Bu böylece biline. Tebrikler Bektaşoğlu
...
BDT"den Türkiye"ye ihracat 22.5 milyar dolar.
Türkiye"den BDT"ye yapılan ihracat 5 milyar dolar kadar.
Gördünüz mü açığı; 17, 5 milyar dolar.
Ciddi bir cari açık değil mi?
Trabzon"dan BDT"ye yapılan ihracatta kırmızı hat uygulaması nedeniyle Trabzonlu ihracatçıların giderek yıldızları sönüyor.
Trabzonlu ihracatçıların bağlantı yaptıkları Ege"de üzüm çöpe gitti, domatesin ise tarlada kaldı.
Zarar büyük.
Şimdi sırada Ege"nin ve Akdeniz"in Narenciyesi var.
Kırmızı hat uygulaması devam ediyor.
Trabzon Limanı, BDT"ye yapılan ihracatta önemli bir kapı.
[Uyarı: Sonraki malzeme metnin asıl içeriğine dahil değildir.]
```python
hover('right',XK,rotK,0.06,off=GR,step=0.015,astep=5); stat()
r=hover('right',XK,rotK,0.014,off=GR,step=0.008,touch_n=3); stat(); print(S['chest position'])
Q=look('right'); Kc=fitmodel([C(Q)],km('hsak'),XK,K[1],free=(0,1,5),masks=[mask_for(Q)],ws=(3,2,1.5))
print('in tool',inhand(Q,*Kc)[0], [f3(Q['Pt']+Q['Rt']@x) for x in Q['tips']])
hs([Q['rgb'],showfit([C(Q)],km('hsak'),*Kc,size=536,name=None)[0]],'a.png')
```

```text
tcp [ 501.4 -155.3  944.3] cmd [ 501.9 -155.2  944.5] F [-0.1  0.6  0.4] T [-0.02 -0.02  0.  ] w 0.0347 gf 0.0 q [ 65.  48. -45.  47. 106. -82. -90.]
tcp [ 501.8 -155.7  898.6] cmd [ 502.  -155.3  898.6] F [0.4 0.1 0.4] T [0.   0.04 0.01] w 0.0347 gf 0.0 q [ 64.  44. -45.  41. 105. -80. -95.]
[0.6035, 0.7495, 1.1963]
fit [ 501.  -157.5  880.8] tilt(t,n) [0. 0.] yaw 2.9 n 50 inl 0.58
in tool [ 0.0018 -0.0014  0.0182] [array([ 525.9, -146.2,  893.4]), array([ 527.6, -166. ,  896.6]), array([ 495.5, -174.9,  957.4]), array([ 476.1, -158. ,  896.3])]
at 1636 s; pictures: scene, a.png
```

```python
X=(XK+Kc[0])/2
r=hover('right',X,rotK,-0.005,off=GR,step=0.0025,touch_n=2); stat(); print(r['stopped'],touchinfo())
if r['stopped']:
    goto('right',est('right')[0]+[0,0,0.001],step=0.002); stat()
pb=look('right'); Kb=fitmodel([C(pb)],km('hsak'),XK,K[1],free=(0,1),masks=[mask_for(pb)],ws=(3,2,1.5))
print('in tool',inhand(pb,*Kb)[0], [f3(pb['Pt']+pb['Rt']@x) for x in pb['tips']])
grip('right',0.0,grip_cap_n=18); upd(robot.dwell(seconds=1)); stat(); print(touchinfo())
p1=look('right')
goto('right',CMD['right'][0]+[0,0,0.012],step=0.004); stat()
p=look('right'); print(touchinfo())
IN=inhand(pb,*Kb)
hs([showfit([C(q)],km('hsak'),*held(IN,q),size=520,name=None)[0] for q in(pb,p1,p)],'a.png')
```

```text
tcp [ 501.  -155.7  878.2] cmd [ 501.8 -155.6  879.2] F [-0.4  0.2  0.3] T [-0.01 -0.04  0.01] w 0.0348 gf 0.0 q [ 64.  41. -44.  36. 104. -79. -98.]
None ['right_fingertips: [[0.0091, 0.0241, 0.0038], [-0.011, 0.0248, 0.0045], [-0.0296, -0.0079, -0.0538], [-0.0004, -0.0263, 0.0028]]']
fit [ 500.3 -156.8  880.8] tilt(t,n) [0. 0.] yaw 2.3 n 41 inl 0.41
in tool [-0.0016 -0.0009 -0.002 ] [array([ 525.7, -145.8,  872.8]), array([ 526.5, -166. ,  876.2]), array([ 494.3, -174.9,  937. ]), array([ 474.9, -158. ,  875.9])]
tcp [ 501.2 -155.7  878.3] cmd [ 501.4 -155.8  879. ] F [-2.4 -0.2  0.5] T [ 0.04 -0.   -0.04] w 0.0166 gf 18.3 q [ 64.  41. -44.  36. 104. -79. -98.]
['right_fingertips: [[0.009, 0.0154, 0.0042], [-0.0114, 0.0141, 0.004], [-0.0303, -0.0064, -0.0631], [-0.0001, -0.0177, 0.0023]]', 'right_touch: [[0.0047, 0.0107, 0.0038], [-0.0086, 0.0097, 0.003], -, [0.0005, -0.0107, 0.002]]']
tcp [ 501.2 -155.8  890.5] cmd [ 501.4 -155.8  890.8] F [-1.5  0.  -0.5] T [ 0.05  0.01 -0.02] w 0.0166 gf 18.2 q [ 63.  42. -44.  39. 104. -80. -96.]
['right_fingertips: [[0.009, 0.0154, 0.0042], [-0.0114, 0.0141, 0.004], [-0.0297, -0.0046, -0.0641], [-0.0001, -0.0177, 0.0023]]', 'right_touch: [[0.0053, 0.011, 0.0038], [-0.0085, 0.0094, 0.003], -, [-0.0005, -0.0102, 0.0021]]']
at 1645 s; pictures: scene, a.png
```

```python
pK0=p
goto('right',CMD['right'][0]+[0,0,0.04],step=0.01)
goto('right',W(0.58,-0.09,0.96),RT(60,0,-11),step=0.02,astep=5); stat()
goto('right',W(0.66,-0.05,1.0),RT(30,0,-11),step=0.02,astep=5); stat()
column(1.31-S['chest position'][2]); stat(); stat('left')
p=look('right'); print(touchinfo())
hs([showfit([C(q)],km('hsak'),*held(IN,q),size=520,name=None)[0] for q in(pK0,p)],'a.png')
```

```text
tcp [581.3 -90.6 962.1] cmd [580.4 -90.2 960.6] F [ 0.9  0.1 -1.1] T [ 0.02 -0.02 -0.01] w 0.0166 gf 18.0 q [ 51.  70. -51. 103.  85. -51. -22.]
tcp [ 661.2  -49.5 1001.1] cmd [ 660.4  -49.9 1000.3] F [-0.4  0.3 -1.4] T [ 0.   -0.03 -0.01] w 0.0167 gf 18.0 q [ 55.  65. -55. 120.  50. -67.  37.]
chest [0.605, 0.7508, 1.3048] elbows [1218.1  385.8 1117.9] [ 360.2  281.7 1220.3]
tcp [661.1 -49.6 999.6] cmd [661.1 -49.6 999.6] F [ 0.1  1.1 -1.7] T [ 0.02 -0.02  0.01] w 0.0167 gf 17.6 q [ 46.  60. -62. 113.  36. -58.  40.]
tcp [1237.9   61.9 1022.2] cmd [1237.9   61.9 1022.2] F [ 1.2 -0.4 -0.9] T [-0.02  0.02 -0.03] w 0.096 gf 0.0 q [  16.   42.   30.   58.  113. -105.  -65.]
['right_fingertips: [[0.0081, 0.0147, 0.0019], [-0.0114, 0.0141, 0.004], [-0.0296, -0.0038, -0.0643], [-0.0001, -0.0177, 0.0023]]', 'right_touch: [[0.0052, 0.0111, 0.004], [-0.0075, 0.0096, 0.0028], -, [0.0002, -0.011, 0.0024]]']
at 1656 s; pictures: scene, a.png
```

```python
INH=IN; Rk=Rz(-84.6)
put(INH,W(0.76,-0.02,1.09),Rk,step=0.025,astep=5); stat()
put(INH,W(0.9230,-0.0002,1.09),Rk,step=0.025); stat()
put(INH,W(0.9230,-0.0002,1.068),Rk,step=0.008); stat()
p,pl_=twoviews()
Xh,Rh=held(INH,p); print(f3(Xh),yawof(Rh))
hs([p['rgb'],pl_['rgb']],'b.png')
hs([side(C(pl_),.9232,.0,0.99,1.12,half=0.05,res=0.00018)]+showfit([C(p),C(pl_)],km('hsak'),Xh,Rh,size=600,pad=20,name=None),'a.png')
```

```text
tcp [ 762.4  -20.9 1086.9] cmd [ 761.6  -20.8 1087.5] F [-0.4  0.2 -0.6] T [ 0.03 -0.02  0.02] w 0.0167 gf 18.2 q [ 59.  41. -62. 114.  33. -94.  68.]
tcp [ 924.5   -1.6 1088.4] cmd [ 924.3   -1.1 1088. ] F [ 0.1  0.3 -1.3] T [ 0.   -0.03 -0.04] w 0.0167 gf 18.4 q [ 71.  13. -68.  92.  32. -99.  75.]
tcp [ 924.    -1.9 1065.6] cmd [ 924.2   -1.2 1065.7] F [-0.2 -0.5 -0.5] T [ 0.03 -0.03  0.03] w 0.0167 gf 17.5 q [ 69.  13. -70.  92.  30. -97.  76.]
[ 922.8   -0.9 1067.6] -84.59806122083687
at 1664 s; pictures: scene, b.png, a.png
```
Trabzon kendi ihracatçısını yetiştirdi. Bunların nerdeyse tamamı tabandan geldi. Dişleri tırnakları ile buralara kadar geldiler, hatta gemi sahibi, narenciye işleme tesisi sahibi oldular.
Giderek zora giriyorlar. Aslında SOS çığlığı atmaya başladılar bile .
Bilirsiniz Fatih"in İstanbul"u fethi sırasında surların içinde en önemli tartışma Meleklerin Kanıtı olup olmadıkları ile ilgiliydi.